According to the Köppen climate classification system, Hilltown Twp has a Hot-summer, Humid continental climate (Dfa). Dfa climates are characterized by at least one month having an average mean temperature ≤ 32.0 °F, at least four months with an average mean temperature ≥ 50.0 °F, at least one month with an average mean temperature ≥ 71.6 °F and no significant precipitation difference between seasons. Although most summer days are slightly humid in Hilltown Twp, episodes of heat and high humidity can occur with heat index values > 104 °F. Since 1981, the highest air temperature was 101.3 °F on July 22, 2011, and the highest daily average mean dew point was 74.0 °F on August 12, 2016. The average wettest month is July which corresponds with the annual peak in thunderstorm activity. Since 1981, the wettest calendar day was 6.66 in on August 27, 2011. During the winter months, the average annual extreme minimum air temperature is -3.1 °F. Since 1981, the coldest air temperature was -13.5 °F on January 22, 1984. Episodes of extreme cold and wind can occur with wind chill values < -14 °F. The average annual snowfall (Nov-Apr) is between 30 in and 36 in. Ice storms and large snowstorms depositing ≥ 12 in of snow occur once every few years, particularly during nor’easters from December through February.

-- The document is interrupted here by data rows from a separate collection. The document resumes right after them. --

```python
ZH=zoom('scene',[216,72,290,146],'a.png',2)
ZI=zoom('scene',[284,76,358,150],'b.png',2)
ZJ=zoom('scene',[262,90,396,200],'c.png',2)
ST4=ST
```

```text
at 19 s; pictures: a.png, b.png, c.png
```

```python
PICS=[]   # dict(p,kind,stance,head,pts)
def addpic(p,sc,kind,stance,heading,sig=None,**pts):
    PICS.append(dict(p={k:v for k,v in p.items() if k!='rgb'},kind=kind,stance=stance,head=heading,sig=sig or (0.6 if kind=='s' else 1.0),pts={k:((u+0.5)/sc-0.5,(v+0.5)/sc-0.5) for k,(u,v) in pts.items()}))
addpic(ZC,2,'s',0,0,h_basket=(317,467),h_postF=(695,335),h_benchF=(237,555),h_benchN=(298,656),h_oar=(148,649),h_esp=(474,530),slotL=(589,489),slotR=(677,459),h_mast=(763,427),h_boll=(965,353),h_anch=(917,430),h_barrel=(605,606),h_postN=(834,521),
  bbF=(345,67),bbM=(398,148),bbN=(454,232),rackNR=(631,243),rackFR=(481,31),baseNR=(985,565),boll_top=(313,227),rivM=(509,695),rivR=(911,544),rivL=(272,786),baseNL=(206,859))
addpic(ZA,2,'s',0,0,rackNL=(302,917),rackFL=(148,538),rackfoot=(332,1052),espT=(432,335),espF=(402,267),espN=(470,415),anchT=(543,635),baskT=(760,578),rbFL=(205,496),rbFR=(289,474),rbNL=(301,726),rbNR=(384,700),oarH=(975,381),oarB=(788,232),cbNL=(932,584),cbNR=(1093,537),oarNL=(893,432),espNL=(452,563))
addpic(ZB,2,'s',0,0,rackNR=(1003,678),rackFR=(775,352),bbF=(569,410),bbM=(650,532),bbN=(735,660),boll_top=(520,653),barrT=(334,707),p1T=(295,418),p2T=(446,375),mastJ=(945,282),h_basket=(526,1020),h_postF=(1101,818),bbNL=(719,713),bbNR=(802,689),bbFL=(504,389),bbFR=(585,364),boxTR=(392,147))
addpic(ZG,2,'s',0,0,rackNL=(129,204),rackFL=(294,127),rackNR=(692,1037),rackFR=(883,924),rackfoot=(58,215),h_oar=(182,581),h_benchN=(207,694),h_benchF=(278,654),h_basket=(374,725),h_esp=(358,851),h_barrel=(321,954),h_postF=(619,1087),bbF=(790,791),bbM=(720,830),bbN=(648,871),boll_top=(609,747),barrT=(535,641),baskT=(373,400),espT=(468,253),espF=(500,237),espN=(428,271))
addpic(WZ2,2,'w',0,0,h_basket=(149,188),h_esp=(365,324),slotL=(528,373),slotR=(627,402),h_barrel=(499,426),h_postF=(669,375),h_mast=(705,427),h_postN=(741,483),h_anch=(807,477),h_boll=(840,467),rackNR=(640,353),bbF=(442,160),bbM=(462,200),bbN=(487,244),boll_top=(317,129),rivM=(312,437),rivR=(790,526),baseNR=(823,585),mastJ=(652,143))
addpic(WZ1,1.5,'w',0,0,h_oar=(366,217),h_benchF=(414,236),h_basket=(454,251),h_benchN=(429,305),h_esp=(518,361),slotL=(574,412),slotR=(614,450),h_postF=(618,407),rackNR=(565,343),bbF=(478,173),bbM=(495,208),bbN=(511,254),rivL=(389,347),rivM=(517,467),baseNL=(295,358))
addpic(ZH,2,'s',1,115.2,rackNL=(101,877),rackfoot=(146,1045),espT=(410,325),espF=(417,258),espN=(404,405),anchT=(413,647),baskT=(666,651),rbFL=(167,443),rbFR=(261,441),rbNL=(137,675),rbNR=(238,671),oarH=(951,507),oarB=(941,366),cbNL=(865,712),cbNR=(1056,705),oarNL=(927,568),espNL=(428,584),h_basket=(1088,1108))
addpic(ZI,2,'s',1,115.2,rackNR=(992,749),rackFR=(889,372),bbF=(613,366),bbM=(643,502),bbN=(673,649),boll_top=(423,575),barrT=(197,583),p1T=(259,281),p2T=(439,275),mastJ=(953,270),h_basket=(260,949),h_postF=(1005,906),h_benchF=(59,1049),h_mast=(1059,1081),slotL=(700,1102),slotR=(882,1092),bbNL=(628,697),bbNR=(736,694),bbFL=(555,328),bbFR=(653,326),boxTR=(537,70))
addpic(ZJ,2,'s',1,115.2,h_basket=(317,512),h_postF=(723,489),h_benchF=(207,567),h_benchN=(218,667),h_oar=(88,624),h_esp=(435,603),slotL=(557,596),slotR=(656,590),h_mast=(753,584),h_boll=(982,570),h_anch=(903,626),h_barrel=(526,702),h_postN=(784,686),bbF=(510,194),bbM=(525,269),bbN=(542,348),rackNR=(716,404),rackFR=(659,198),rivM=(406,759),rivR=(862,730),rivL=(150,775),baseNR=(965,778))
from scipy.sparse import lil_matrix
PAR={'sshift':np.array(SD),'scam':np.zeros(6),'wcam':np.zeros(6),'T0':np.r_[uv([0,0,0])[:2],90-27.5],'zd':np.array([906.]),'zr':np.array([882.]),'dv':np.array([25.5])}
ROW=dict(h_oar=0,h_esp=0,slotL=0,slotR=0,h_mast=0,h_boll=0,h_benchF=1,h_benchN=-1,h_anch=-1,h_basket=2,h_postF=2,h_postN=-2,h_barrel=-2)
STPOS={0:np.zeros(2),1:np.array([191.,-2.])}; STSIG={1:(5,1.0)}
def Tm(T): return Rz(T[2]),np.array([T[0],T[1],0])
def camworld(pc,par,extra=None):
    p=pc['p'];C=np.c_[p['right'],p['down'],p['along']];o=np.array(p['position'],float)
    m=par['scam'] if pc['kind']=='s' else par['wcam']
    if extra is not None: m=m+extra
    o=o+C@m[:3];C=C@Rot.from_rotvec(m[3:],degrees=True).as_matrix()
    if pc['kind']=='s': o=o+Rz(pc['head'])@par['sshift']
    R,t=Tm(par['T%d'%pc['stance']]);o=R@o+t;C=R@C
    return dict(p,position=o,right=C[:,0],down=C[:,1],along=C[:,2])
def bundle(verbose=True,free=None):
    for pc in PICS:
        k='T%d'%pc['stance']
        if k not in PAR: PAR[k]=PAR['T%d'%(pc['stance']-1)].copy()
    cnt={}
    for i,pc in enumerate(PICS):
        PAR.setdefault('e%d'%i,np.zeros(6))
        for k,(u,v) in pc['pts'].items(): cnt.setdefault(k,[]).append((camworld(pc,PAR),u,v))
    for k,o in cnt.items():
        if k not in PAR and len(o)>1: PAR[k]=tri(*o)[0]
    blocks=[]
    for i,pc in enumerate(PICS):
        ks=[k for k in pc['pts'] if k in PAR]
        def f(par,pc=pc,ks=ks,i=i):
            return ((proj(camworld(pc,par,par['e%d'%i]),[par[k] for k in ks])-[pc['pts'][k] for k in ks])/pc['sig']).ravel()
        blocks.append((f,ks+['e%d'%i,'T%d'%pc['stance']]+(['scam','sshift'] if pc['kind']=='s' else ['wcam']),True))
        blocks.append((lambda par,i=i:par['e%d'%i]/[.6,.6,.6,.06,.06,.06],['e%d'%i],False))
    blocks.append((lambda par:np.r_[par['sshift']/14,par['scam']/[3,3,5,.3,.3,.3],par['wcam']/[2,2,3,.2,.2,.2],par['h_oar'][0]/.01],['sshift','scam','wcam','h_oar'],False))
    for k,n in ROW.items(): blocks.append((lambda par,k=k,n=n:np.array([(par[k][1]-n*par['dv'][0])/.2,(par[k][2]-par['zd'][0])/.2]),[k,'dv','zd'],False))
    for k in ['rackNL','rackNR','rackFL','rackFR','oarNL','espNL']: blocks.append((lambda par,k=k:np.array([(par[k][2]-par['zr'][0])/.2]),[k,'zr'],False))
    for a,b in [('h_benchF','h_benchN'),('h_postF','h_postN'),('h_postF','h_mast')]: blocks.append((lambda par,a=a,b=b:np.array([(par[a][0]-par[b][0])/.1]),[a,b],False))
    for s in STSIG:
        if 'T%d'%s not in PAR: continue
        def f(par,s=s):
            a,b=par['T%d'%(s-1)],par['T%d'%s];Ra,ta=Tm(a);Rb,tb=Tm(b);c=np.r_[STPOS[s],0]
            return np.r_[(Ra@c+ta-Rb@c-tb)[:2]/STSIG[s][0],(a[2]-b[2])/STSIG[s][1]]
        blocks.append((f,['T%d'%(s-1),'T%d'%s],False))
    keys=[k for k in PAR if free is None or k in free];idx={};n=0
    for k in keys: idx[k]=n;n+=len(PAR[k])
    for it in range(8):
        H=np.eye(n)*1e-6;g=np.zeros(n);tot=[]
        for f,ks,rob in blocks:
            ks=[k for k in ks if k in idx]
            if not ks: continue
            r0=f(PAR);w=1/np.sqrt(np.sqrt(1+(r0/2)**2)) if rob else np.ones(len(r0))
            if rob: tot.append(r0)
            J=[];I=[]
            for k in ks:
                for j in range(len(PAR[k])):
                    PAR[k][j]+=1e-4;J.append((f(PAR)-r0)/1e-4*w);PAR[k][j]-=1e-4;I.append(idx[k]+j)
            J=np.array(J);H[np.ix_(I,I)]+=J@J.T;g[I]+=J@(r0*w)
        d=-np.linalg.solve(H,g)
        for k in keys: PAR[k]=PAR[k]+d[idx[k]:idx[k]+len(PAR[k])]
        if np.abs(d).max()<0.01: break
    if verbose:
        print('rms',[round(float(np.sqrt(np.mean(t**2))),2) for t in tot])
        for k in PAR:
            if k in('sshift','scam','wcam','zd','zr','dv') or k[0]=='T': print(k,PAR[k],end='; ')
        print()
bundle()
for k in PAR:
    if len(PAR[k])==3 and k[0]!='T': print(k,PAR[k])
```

Climate data for Hilltown Twp, Elevation 561 ft (171 m), 1981-2010 normals, extremes 1981-2018
| Month | Jan | Feb | Mar | Apr | May | Jun | Jul | Aug | Sep | Oct | Nov | Dec | Year |
| Record high °F (°C) | 69.9 (21.1) | 77.2 (25.1) | 85.6 (29.8) | 92.6 (33.7) | 93.6 (34.2) | 94.4 (34.7) | 101.3 (38.5) | 98.5 (36.9) | 96.2 (35.7) | 87.9 (31.1) | 79.7 (26.5) | 74.3 (23.5) | 101.3 (38.5) |
| Mean daily maximum °F (°C) | 37.7 (3.2) | 41.1 (5.1) | 49.4 (9.7) | 61.8 (16.6) | 71.6 (22.0) | 80.1 (26.7) | 84.1 (28.9) | 82.5 (28.1) | 75.7 (24.3) | 64.3 (17.9) | 53.3 (11.8) | 41.9 (5.5) | 62.1 (16.7) |
| Daily mean °F (°C) | 28.9 (−1.7) | 31.7 (−0.2) | 39.3 (4.1) | 50.3 (10.2) | 60.0 (15.6) | 69.0 (20.6) | 73.5 (23.1) | 71.9 (22.2) | 64.5 (18.1) | 53.2 (11.8) | 43.4 (6.3) | 33.4 (0.8) | 51.7 (10.9) |
| Mean daily minimum °F (°C) | 20.2 (−6.6) | 22.3 (−5.4) | 29.2 (−1.6) | 38.8 (3.8) | 48.5 (9.2) | 57.9 (14.4) | 62.8 (17.1) | 61.3 (16.3) | 53.4 (11.9) | 42.0 (5.6) | 33.5 (0.8) | 24.9 (−3.9) | 41.3 (5.2) |
| Record low °F (°C) | −13.5 (−25.3) | −5.9 (−21.1) | 1.4 (−17.0) | 15.6 (−9.1) | 30.4 (−0.9) | 39.5 (4.2) | 46.0 (7.8) | 40.7 (4.8) | 33.6 (0.9) | 22.5 (−5.3) | 10.0 (−12.2) | −3.7 (−19.8) | −13.5 (−25.3) |
| Average precipitation inches (mm) | 3.42 (87) | 2.79 (71) | 3.86 (98) | 4.06 (103) | 4.37 (111) | 4.40 (112) | 4.84 (123) | 3.97 (101) | 4.57 (116) | 4.27 (108) | 3.74 (95) | 3.98 (101) | 48.27 (1,226) |
| Average relative humidity (%) | 68.4 | 65.1 | 60.8 | 59.0 | 63.5 | 69.7 | 69.5 | 72.0 | 73.4 | 71.4 | 70.4 | 70.4 | 67.8 |
| Average dew point °F (°C) | 19.8 (−6.8) | 21.3 (−5.9) | 26.9 (−2.8) | 36.5 (2.5) | 47.6 (8.7) | 58.7 (14.8) | 62.9 (17.2) | 62.4 (16.9) | 55.8 (13.2) | 44.2 (6.8) | 34.4 (1.3) | 24.8 (−4.0) | 41.4 (5.2) |
Source: PRISM

==Education==
Most of the township is in the Pennridge School District, while a small portion in the southeast corner is in North Penn School District.

==Ecology==

According to the A. W. Kuchler U.S. potential natural vegetation types, Hilltown Twp would have a dominant vegetation type of Appalachian Oak (104) with a dominant vegetation form of Eastern Hardwood Forest (25). The plant hardiness zone is 6b with an average annual extreme minimum air temperature of -3.1 °F. The spring bloom typically begins by April 15 and fall color usually peaks by October 26.